Australia Has A Case Of Deja Vu When It Comes To Abortion Law Reform

    Two states have rejected abortion decriminalisation this year.

    A law that would have removed abortion from the NSW Crimes Act was last week voted down by the state's parliament, where it garnered support from just a third of MPs.

    All members of the NSW Liberal-National coalition voted against the legislation, which would also have established safe access zones around hospitals and clinics where the procedure is available.

    In February, a similar bill was withdrawn from Queensland's parliament the day before it was due to be debated after every member of that state's Liberal-National Party vowed to vote against it.

    Here is how decriminalisation similarly failed in both states:

    The push was introduced without the support of a major party.

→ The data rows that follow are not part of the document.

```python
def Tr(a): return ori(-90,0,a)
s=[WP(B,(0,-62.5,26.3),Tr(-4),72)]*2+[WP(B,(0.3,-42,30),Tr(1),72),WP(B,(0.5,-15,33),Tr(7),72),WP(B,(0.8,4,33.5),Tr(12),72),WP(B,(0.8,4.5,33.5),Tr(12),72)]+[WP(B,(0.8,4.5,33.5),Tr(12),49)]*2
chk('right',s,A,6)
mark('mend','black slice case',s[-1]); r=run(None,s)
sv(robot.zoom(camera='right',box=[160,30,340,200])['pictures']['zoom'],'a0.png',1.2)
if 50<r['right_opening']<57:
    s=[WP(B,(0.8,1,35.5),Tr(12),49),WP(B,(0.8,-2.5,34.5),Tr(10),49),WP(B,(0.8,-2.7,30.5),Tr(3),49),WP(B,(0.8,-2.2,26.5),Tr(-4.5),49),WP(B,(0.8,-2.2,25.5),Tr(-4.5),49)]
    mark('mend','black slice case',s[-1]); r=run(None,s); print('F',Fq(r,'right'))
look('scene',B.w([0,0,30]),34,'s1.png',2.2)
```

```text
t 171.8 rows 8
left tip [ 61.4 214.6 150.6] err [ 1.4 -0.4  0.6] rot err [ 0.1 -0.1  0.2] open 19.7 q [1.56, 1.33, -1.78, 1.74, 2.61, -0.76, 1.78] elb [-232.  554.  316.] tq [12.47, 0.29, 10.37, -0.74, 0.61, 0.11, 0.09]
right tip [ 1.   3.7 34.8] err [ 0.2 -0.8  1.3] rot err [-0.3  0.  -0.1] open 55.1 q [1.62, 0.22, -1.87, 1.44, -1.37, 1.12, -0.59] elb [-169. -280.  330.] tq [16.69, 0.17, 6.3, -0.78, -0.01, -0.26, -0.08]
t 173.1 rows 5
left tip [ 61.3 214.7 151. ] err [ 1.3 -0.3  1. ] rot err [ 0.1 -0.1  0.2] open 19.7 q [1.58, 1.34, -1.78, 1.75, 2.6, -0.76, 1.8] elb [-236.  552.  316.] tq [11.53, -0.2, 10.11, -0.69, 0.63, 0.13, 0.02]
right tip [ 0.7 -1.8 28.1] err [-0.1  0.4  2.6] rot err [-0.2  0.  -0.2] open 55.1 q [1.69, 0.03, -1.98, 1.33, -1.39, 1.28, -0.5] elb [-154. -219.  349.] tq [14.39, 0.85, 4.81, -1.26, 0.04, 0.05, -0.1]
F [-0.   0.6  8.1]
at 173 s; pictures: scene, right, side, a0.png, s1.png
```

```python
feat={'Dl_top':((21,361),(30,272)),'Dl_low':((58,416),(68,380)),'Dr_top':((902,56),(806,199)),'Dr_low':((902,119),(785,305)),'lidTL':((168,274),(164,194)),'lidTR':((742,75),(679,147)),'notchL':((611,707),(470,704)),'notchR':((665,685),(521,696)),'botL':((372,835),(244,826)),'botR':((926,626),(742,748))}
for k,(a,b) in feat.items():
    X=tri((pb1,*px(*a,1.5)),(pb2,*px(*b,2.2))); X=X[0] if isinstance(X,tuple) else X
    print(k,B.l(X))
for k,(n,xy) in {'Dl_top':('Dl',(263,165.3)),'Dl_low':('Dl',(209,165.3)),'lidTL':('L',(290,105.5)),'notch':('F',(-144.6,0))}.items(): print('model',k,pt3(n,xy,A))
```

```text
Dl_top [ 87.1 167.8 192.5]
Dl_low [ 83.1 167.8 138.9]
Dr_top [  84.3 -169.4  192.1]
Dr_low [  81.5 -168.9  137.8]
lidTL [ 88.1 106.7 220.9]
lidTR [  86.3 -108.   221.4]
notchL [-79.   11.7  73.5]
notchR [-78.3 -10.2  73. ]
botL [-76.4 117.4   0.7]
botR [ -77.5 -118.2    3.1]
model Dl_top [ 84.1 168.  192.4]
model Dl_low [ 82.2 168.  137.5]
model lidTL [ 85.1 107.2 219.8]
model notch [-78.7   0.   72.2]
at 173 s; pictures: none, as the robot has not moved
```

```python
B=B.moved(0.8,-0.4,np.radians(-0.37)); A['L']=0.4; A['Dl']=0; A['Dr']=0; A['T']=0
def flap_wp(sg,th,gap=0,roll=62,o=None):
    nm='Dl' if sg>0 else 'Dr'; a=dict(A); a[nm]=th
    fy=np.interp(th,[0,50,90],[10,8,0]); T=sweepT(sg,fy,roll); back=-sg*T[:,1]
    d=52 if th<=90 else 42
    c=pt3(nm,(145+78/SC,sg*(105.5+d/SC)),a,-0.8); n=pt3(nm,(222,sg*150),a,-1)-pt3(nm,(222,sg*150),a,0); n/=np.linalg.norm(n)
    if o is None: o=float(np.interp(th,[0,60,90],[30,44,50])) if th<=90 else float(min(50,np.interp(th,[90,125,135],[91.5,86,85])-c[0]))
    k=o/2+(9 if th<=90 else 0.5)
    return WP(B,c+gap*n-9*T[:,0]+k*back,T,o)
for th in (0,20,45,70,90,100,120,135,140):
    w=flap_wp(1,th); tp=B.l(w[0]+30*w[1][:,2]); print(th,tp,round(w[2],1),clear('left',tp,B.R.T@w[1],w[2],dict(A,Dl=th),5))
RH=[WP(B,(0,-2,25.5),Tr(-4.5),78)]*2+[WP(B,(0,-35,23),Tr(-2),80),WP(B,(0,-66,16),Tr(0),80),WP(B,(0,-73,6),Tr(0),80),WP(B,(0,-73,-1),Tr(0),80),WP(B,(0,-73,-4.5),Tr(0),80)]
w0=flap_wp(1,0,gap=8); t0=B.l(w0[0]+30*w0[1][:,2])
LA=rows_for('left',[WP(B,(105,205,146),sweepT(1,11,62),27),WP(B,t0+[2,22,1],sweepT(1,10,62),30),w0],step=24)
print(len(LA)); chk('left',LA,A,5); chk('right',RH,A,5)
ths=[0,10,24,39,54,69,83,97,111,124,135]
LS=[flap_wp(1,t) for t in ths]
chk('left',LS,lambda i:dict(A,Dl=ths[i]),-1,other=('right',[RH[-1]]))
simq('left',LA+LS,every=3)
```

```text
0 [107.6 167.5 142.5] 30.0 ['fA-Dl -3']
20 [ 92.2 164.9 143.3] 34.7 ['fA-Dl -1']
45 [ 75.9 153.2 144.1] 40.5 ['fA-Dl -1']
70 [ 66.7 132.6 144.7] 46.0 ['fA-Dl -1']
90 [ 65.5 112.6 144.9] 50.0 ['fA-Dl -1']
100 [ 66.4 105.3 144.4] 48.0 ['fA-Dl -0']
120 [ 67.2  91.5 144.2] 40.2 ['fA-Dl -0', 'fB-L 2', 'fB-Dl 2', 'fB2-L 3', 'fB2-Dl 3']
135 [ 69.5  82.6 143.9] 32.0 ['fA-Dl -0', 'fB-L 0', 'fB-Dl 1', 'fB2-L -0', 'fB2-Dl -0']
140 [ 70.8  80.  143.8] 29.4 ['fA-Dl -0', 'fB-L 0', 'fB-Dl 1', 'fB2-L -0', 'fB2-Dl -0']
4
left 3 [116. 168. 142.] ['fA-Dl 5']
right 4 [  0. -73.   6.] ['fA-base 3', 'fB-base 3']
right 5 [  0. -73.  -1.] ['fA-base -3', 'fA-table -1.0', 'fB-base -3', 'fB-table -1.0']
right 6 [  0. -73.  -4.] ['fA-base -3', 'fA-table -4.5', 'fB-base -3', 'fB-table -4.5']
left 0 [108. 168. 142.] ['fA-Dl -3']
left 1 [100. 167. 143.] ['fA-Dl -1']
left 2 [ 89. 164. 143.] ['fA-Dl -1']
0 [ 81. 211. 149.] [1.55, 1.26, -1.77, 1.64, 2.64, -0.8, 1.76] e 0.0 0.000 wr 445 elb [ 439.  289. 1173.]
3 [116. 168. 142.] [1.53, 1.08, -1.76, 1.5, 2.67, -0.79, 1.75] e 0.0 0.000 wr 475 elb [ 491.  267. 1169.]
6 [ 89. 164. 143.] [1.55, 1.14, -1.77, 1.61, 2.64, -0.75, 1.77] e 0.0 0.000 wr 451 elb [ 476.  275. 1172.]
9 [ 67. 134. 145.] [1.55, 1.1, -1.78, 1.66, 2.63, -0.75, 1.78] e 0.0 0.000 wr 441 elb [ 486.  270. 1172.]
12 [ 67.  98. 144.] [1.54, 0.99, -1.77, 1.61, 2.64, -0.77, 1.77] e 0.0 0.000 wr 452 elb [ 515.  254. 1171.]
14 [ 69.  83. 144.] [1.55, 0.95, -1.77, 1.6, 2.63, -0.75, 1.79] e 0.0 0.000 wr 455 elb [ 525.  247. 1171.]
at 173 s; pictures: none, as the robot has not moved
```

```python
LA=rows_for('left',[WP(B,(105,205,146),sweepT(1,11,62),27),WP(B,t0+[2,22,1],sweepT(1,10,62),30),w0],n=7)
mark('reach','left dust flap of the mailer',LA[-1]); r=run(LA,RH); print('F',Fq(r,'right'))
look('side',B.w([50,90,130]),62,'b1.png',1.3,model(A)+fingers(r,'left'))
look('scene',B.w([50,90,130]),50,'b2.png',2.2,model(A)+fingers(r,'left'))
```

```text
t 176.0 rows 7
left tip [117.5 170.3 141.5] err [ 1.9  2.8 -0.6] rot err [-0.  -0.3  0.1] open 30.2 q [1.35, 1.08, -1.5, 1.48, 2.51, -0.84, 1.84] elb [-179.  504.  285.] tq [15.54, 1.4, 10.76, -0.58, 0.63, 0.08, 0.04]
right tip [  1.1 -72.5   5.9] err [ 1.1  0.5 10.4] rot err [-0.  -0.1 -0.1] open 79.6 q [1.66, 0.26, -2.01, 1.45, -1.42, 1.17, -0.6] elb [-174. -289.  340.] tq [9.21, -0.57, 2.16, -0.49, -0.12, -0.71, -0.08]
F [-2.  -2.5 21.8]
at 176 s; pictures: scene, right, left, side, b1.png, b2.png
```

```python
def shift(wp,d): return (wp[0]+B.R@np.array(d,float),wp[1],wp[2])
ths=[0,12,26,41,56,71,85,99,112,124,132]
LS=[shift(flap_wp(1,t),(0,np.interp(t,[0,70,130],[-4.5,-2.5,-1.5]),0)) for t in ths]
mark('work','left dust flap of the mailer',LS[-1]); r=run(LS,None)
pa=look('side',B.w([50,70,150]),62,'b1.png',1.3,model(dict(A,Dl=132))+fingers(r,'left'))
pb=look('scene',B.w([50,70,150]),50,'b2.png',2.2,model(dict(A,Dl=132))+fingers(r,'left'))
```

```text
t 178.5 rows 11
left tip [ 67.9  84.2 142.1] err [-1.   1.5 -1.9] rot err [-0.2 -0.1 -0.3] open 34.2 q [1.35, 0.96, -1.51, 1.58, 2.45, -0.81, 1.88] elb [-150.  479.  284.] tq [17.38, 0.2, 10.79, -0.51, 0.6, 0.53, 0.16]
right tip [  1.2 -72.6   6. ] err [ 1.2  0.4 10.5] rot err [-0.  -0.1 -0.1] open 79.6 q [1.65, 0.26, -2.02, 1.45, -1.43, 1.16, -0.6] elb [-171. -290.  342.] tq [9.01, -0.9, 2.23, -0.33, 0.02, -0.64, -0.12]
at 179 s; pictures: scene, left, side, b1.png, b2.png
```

    NSW Greens MP Mehreen Faruqi introduced a bill to decriminalise abortion, enact safe access zones and force doctors who conscientiously object to the procedure to refer a patient to someone who doesn't, in August last year, with the support of her four party colleagues.

    The same month, a bill to decriminalise abortion introduced by independent Cairns MP and Labor party defector Rob Pyne was rejected by a Queensland parliamentary committee after a series of public hearings and more than 1,400 submissions from concerned individuals, religious MPs and passionate healthcare professionals.

    Pyne then introduced a second bill to address the committee's concerns which also failed.

    In both states, the legislation did not have widespread cross party support.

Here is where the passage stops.